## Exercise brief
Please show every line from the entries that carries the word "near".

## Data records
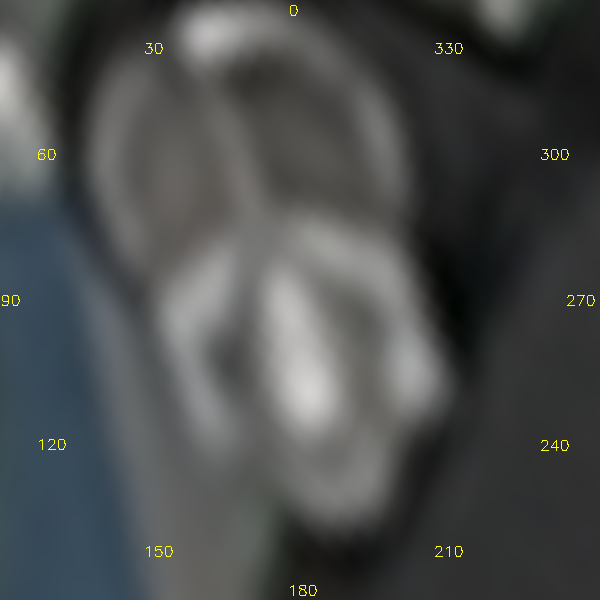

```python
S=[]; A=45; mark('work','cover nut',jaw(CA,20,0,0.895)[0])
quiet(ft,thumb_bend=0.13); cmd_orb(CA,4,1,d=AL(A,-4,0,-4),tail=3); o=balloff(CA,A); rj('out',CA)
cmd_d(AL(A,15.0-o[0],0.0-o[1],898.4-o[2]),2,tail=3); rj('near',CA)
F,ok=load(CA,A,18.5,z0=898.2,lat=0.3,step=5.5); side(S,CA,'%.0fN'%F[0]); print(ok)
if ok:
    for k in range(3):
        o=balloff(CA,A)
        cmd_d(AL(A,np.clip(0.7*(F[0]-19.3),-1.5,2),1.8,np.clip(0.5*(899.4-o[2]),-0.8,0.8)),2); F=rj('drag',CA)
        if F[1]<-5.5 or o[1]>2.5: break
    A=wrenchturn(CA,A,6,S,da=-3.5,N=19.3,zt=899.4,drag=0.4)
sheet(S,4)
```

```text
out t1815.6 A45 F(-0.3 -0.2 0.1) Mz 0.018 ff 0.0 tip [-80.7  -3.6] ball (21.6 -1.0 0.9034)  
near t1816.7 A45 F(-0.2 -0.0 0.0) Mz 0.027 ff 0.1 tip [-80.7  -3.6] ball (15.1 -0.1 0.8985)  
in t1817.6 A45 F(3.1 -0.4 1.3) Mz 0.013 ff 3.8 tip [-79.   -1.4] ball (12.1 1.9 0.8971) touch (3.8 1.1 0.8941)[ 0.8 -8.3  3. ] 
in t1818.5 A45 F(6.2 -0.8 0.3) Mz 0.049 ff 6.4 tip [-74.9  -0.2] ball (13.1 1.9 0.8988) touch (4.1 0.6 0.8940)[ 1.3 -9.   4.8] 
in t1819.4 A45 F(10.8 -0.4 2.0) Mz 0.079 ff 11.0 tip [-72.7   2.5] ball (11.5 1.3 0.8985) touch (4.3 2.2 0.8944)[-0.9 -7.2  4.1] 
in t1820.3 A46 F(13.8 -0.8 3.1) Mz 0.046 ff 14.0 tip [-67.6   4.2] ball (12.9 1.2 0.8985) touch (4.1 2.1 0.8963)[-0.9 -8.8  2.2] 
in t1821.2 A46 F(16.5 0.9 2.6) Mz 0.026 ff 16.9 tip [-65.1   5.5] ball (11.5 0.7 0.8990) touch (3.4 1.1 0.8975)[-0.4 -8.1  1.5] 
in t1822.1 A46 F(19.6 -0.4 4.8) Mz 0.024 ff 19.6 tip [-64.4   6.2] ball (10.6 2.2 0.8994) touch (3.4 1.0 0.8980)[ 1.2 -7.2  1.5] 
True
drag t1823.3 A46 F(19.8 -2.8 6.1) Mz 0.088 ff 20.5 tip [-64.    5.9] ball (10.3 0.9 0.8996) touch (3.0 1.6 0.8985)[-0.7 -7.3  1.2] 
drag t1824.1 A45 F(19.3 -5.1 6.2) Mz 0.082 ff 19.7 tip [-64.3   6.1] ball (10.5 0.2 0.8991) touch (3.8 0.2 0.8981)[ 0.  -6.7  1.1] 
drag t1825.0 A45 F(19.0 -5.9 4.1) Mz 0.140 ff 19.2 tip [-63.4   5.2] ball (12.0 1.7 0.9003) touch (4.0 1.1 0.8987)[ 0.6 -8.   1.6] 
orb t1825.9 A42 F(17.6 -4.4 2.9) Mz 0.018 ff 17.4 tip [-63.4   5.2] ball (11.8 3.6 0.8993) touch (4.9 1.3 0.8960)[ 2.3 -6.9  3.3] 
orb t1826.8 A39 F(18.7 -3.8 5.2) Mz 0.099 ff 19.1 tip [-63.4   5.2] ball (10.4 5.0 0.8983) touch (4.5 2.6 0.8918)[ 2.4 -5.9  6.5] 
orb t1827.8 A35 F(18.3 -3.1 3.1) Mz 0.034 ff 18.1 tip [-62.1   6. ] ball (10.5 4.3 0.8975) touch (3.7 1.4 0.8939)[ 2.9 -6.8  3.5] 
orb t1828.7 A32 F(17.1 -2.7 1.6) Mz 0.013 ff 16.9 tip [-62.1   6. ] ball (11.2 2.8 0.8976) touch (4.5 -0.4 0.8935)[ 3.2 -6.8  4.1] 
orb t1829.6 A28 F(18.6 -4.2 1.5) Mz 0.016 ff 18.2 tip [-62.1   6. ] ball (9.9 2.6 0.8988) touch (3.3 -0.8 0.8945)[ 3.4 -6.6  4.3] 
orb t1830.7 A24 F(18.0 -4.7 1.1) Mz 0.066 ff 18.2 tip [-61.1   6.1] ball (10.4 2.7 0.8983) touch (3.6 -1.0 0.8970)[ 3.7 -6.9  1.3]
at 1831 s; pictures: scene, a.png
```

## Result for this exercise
cmd_d(AL(A,15.0-o[0],0.0-o[1],898.4-o[2]),2,tail=3); rj('near',CA)
near t1816.7 A45 F(-0.2 -0.0 0.0) Mz 0.027 ff 0.1 tip [-80.7  -3.6] ball (15.1 -0.1 0.8985)  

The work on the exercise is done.